Shamsia Alizada,18, who came top in the country's university entrance exam, at her home in Kabul, Afghanistan
Credit: Reuters
A young female student whose college was devastated in a suicide bombing has gone on to record the top exam marks in Afghanistan.
Dozens of students at Shamsia Alizada’s tuition centre were killed two years ago when an Islamic State militant detonated in their lecture theatre as they crammed for university entrance exams.
Ms Alizada was a junior student at the Mawoud Academy in Kabul, and lost several friends in the blast in August 2018.
Now 18, she has topped the national university entrance exam, scoring the highest nationwide mark of nearly 200,000 students.
Her story of hope over adversity has being eagerly seized on in Afghanistan, as uncertainty hangs over peace talks with the Taliban and scores are killed or wounded each week. The triumph of a young woman has also highlighted fears that the Taliban will again try to limit women’s rights in any settlement forged with the Kabul government.

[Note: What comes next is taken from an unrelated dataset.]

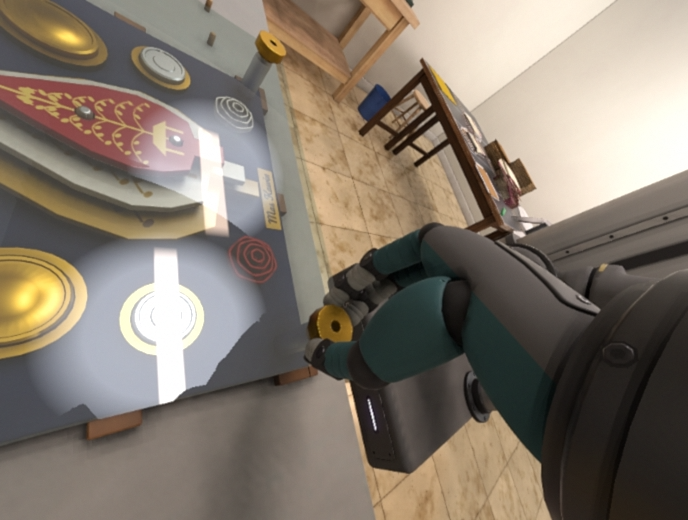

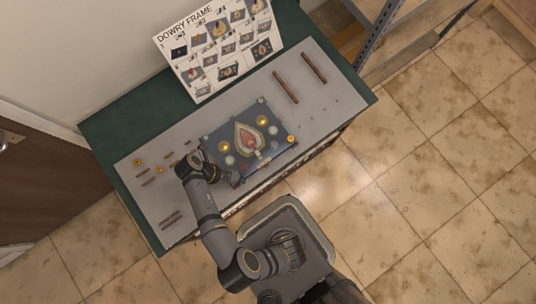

Shamsia, who survived the deadly #ISKP Kabul attack on Mawood Educational Center in August 2018, has secured first position in this year's nationwide university entrance exam, Kankor. She shares her happiness of her score and sorrow for dozens Kankor takers lost in the attack. pic.twitter.com/HS0lMO9hCF
— Kabul Now (@KabulNow) September 24, 2020
Ms Alizada, a coal miner’s daughter from Afghanistan’s Hazara minority, will now go to medical school and one day hopes to study abroad. Her family have lived in the capital for only three years, having travelled the country looking for work for her father, who is currently mining in Samangan province.
“When the result was announced, I was not watching the television. My mother called me saying: ‘You got first position!’

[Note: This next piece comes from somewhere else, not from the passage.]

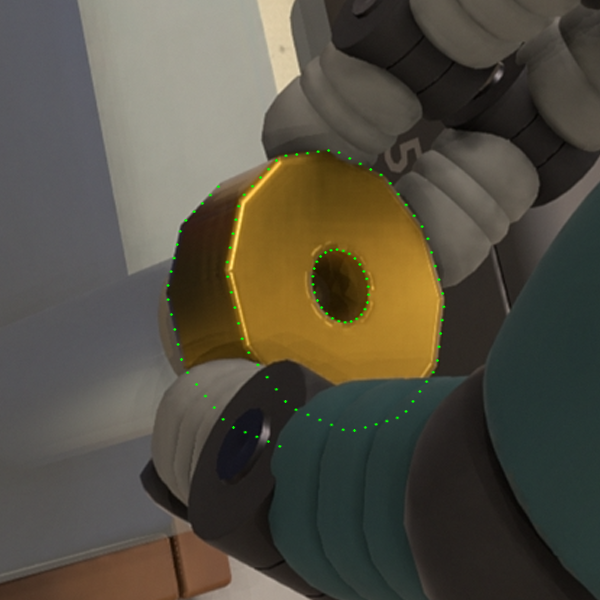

“It might be on of the moments that I will never forget, seeing my mother smiling from the bottom of her heart.”
At least 100 students were killed or wounded when the study centre was bombed. Many came from poor families who hoped that a place on a prestigious university course would transform the fortunes of their children.
“It is very painful when young people are getting martyred. It was a very bad day and I hope it will never be repeated,” she said.
Ms Alizada said another student, called Rahila, had also been expected to score highly in the national rankings. “Sadly she is dead now, with all her dreams.”
The Taliban deny they are seeking to reimpose their 1990s bans on girl’s education and women in the workplace in any peace deal. However their declarations that women’s rights will be protected “under Islam” have failed to assure many women.
"Their definition of women’s rights remains in the grey area," said Adela Raz, Afghanistan’s first female ambassador to the United Nations, earlier this week.
"They have been saying the same thing about their version of the sharia without explaining any change and reforms.”